An organization accrues good will over long periods of time by varied behaviors. Good will is reflected in the way people who have direct (that is, employees), indirect (that is, employees' families), and in-between (that is, customers, suppliers) contact with an organization think and speak about it; goodwill is the organization's reputation —that is, the way it is viewed by the multiple constituencies it affects and by which it is affected.

While the present study concentrated on the good-will perceptions of customers, there probably would have been similar results from research concentrated on other branch constituencies. Thus suppliers to the branches could have been asked for their opinions about the branch, and branch employees could have been asked about how suppliers are treated. Or employees' families could have reported their opinions about the way the bank affects their spouse/parent and so on, and employees might have reported on the general quality of consideration given them as employees. Perhaps more interestingly, potential branch employees could have been surveyed about what they think it would be like to work in a particular branch, and those perceptions could have been related to what incumbents report it is like to work there.

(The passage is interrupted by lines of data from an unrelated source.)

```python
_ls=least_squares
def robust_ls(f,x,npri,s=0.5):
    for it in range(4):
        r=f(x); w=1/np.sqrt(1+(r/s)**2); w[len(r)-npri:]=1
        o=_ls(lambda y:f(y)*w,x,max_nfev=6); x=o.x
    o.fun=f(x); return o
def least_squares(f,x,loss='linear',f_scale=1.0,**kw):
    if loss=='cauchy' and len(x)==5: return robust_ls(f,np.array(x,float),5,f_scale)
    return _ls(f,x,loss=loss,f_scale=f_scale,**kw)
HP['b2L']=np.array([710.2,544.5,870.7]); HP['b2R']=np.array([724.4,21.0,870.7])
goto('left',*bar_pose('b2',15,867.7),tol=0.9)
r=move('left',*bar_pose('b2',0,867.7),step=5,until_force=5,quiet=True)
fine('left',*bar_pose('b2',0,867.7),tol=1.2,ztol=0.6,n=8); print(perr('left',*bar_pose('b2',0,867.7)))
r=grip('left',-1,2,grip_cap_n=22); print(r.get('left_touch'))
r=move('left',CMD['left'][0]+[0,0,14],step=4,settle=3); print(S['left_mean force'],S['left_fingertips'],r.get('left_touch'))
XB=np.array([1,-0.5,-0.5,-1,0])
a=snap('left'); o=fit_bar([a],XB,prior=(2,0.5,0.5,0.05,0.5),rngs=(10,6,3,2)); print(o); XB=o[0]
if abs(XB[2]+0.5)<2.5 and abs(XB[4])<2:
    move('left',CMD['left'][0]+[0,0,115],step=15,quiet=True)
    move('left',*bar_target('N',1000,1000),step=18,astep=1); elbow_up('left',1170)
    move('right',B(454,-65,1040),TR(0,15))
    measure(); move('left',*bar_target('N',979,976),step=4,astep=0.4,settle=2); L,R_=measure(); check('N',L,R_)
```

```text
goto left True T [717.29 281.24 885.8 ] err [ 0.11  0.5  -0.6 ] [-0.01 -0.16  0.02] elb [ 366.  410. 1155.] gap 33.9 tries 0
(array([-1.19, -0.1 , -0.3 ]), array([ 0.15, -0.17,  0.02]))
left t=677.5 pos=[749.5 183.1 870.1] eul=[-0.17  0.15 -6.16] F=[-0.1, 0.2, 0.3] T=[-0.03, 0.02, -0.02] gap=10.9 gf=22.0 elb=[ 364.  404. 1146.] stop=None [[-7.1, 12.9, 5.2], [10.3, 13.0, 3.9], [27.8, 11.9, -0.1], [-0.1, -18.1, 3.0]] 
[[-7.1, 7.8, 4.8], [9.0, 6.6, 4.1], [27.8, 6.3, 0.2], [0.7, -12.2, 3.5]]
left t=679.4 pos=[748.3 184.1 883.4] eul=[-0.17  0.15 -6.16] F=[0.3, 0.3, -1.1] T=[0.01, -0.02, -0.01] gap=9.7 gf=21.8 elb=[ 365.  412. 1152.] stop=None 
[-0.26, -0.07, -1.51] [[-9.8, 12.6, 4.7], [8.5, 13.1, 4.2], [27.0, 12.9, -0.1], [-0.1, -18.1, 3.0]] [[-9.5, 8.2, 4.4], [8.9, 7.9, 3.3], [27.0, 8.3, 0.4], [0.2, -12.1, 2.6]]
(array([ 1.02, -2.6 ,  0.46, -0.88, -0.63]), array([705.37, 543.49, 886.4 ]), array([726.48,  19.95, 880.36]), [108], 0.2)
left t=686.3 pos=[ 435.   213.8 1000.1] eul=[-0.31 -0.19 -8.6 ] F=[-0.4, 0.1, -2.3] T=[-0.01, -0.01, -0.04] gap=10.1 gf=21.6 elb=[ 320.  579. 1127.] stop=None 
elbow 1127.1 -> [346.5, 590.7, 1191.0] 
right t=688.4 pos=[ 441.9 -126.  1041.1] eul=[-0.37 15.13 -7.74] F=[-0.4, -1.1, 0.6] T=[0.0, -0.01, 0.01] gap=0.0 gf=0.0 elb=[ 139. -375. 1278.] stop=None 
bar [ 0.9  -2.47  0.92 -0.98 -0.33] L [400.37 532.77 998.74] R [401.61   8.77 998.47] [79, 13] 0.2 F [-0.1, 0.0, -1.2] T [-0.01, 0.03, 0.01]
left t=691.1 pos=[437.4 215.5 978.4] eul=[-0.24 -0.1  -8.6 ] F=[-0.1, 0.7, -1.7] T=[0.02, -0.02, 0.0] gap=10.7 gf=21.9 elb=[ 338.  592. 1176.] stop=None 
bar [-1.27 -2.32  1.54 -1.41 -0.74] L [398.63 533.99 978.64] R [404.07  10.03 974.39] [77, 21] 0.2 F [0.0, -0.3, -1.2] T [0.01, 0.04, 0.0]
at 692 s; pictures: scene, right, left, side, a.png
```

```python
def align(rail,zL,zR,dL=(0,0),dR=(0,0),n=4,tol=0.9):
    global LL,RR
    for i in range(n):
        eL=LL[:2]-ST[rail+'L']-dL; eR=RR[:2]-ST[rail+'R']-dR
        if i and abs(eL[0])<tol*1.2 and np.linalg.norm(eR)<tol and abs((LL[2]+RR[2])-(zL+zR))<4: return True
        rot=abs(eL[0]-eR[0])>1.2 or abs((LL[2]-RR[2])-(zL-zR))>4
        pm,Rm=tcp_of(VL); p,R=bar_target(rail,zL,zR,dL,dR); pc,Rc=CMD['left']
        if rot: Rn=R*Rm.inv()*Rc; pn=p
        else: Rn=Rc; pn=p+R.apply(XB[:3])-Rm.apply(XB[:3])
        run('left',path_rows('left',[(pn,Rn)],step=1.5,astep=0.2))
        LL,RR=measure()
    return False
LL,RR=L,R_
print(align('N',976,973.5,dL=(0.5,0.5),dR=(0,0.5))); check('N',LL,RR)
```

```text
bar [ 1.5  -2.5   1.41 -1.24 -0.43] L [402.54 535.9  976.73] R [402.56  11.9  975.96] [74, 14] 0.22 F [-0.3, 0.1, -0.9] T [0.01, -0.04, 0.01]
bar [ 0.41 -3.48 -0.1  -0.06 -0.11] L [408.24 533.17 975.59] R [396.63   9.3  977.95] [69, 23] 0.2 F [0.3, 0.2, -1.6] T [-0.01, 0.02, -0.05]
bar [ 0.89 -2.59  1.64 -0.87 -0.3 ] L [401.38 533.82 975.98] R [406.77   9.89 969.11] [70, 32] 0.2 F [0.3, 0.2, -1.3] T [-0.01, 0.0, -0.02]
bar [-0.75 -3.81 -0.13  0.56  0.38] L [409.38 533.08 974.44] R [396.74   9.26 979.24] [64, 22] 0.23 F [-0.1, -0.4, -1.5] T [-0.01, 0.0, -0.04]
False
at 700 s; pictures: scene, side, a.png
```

In each of these hypothetical research efforts, the interesting issue would be the way in which climates created in the branch are “picked up” by the various groups important to the long-term survival of the organization. I suspect these questions are infrequently asked, and rarely if ever pursued systematically. Yet, organizations need the good will of families when an employee is making turnover decisions; they need to have a positive reputation as a place to work in order to attract good employees; and, especially in a time of strife (for example, in a situation like that of the Chrysler Corporation), they need the good will of suppliers.

A very general conclusion, then, culled from this research effort: It is just as important for an organization to be interested in its relationships with the many groups that affect its long-term viability as it is for it to be concerned with the short-run financial considerations affecting stockholders and creditors, and so on.